Когда благородный напиток был выпит, командир почему-то не почувствовал полного удовлетворения. Его широкая русская душа требовала продолжения банкета. Недолго думая, он попросил:

- Петрович! Сходи-ка на лодку, да принеси бутылочку «шильца».

На всех флотах неоглядного Советского Союза «шилом» назывался корабельный спирт. Николай Петрович сбегал на лодку, принес оттуда бутылку этого популярного флотского напитка, и задушевная беседа с командиром продолжилась до раннего утра. Ублажив начальника, отпускник Касапов ушел в свою каюту, где лег на койку  и заснул сном праведника. А утром его разбудил командир, который сурово отчитал его за то, что Петрович не вышел на подъем флага. Тщетны были старания механика хоть как-то защититься. Все его оправдания  по поводу пребывания в отпуске оказались неубедительными.

     И все же, командир Голубков, несмотря на кажущуюся суровость, был добрым и мягким человеком. Он плохо переносил наступательный порыв своих подчиненных и совершенно терялся, когда офицеры «шли на него в штыковую атаку и брали за горло». Он уступал требованиям своих подопечных, потому что понимал мотивацию их поступков, знал, что не от хорошей жизни человек идет на конфликт.

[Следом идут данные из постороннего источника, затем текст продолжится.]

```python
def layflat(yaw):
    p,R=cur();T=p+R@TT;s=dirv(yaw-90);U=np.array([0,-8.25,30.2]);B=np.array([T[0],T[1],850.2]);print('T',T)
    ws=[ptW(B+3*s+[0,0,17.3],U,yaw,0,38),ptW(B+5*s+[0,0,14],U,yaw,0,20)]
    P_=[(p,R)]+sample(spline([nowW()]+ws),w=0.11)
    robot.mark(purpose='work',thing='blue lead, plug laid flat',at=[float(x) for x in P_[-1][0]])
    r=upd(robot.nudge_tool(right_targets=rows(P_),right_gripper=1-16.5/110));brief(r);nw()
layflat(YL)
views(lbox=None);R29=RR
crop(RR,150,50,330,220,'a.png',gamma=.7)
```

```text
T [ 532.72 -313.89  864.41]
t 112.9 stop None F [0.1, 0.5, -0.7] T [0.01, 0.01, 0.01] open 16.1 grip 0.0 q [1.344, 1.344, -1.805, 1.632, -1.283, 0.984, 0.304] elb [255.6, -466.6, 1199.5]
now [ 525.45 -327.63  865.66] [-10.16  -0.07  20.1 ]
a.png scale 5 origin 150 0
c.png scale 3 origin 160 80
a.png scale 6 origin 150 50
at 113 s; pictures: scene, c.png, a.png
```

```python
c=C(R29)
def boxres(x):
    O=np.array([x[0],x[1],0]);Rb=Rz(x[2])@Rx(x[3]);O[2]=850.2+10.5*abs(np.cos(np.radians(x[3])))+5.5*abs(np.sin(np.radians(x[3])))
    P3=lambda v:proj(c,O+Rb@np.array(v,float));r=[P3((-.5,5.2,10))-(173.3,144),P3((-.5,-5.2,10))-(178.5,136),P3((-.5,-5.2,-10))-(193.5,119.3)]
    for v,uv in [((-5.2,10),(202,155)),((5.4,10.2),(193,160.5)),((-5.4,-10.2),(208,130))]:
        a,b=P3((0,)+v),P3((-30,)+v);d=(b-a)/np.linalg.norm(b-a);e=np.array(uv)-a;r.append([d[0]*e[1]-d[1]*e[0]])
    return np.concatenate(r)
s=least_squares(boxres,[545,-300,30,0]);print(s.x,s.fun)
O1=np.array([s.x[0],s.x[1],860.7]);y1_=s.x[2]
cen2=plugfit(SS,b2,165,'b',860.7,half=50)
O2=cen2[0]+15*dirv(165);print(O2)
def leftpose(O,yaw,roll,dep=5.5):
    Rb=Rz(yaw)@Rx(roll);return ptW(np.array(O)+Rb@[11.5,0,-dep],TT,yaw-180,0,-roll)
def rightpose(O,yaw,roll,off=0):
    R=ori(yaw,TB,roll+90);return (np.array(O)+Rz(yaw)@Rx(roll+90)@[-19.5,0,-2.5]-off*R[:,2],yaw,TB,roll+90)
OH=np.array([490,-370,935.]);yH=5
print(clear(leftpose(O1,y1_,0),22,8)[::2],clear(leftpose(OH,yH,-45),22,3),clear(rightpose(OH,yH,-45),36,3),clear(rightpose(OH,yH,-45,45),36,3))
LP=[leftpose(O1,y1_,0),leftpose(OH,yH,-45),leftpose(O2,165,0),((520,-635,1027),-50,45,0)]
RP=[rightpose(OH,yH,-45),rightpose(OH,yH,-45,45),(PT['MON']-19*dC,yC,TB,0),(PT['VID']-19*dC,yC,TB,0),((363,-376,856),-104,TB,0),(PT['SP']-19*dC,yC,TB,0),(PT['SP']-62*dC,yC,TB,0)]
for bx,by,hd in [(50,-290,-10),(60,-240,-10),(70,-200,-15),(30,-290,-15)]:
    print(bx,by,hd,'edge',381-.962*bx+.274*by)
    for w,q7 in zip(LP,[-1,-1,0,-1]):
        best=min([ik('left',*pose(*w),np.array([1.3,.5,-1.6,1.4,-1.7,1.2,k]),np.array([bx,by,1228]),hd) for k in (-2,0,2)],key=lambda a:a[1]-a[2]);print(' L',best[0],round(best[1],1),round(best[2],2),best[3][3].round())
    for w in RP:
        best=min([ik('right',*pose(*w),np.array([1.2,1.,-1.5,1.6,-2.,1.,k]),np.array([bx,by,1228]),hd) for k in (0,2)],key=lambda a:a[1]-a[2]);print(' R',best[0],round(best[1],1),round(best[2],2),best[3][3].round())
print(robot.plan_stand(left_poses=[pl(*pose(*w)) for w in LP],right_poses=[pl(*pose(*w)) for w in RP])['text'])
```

Свои поражения командир переносил мужественно, он никогда и ни на кого не жаловался командованию, которое его уважало и ценило. Забегая вперед, хочу сказать, что настоящим командиром Олег Викторович так и не стал. После окончания ремонта лодку, по решению командования флотом, законсервировали. Всю свою оставшуюся часть службы Голубков проведет на берегу. Некоторых командиров лодок консервации привлекали к участию в автономных походах перволинейных субмарин, где они исполняли роль вторых командиров. Но Олег Викторович не подходил для этой цели, ввиду недостаточности своего практического опыта. Он был обаятельным человеком, его все любили и уважали. Командование соединения бережно отнеслось к судьбе Голубкова, дав ему  возможность, спокойно, без лишних потрясений, дослужить свой срок и уйти на заслуженный отдых в ореоле всеобщего уважения и славы.

     Олег Викторович любил поговорить со мной на разные медицинские темы. Почерпнув какую-либо информацию в журнале или газете, он обращался ко мне с вопросом, требующим немедленного разрешения:

Товарищ доктор! (эта форма обращения Голубкова ко мне стала традиционной) Ответьте мне, пожалуйста, на вопрос. Почему у моряков-подводников возникают заболевания зубов?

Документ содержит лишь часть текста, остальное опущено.